Wild Wild Country

La pasión del combatiente

Vestían de rojo, bailaban y cantaban sin parar, se abrazaban y lloraban de emoción convencidos de haber descubierto el sentido de la vida. Se hacían llamar Sannyasin y eran fieles seguidores del gurú espiritual Baghwan Shree Rajneesh, más tarde conocido como Osho.

La última joya de Netflix, en formato miniserie documental, es Wild Wild Country y cuenta la aventura de este grupo (¿secta?) en las áridas tierras de Oregón.
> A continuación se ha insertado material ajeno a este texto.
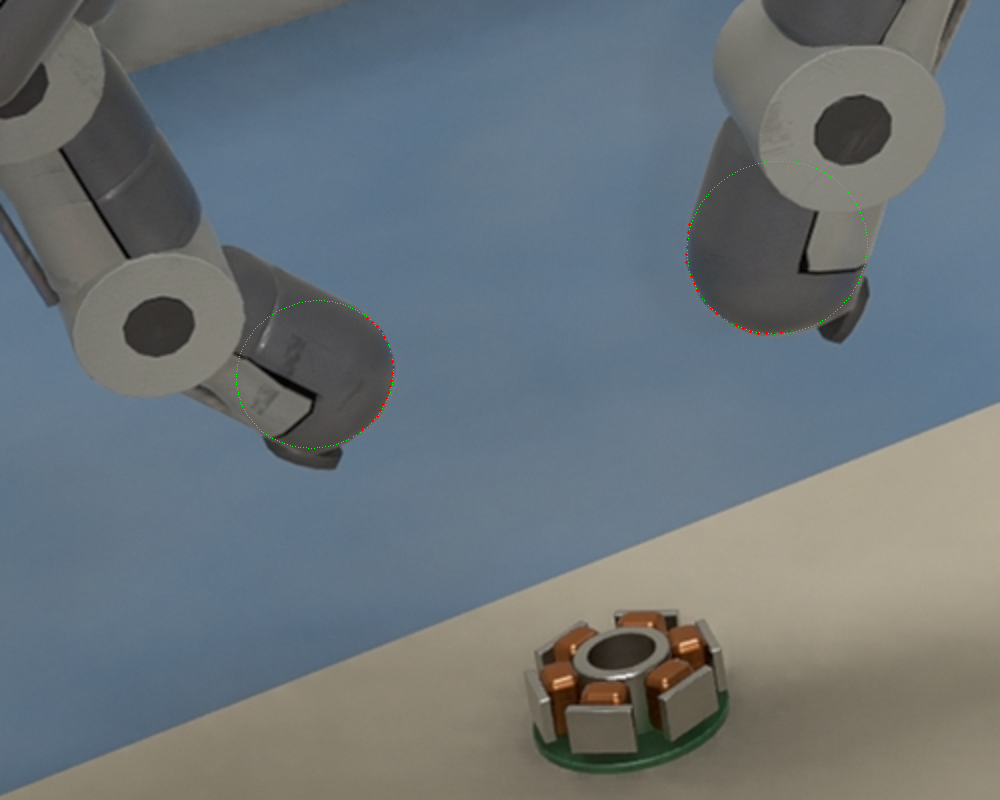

Dirigida por los hermanos Chapman y Maclain Way, este documental de unas seis horas de duración dividido en seis magníficos episodios nos cuenta como, a principios de los años 80, el culto Rajneesh trasladó su sede desde la India hasta Oregón, donde encontraron un terreno de 24.000 hectáreas en el cual construir su ciudad ideal.

Sannyasin

Los Sannyasin construyeron en tiempo récord una ciudad entera, con su red de alcantarillado, su centro comercial, su sistema bancario e incluso su propio aeropuerto.

Dedicando el tiempo a la meditación, al sexo libre y a la construcción próspera de esta ciudad, los seguidores de Osho crecían en número de manera casi exponencial. Fundaron la ciudad utópica de Rajneeshpuram y a partir de ese momento empezaron a surgir los problemas.

El documental de los Way esclarece de manera convincente el auge y declive de esta ciudad idílica y los conflictos entre esta y los vecinos, e incluso con el gobierno federal. Con los testimonios de exseguidores del Bagwhan, de fiscales implicados en el caso y de vecinos indignados, logran tejer un relato que camina constantemente al filo de la locura: Buffets de ensaladas envenenadas, intentos de asesinato con jeringuillas, redadas de la guardia nacional, cantidades inimaginables de Rolls Royce, relojes de diamantes, jets privados y mucha gente aparentemente iluminada.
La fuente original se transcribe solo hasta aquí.